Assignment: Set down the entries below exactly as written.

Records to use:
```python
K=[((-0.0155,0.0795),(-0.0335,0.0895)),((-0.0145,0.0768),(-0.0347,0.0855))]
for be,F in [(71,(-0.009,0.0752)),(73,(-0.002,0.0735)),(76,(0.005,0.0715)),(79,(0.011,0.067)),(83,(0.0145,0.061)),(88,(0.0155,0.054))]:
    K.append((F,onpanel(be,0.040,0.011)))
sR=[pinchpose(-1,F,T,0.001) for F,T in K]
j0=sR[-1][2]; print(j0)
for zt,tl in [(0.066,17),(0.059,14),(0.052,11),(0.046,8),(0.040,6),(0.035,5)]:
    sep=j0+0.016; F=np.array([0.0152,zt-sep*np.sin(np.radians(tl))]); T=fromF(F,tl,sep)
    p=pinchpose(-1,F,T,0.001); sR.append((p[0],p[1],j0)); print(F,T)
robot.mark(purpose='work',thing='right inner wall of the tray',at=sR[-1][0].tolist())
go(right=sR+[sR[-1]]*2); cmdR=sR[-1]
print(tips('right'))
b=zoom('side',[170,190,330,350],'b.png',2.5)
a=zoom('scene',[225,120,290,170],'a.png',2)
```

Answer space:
```python
K=[((-0.0155,0.0795),(-0.0335,0.0895)),((-0.0145,0.0768),(-0.0347,0.0855))]
for be,F in [(71,(-0.009,0.0752)),(73,(-0.002,0.0735)),(76,(0.005,0.0715)),(79,(0.011,0.067)),(83,(0.0145,0.061)),(88,(0.0155,0.054))]:
    K.append((F,onpanel(be,0.040,0.011)))
sR=[pinchpose(-1,F,T,0.001) for F,T in K]
j0=sR[-1][2]; print(j0)
for zt,tl in [(0.066,17),(0.059,14),(0.052,11),(0.046,8),(0.040,6),(0.035,5)]:
    sep=j0+0.016; F=np.array([0.0152,zt-sep*np.sin(np.radians(tl))]); T=fromF(F,tl,sep)
    p=pinchpose(-1,F,T,0.001); sR.append((p[0],p[1],j0)); print(F,T)
robot.mark(purpose='work',thing='right inner wall of the tray',at=sR[-1][0].tolist())
go(right=sR+[sR[-1]]*2); cmdR=sR[-1]
print(tips('right'))
b=zoom('side',[170,190,330,350],'b.png',2.5)
a=zoom('scene',[225,120,290,170],'a.png',2)
```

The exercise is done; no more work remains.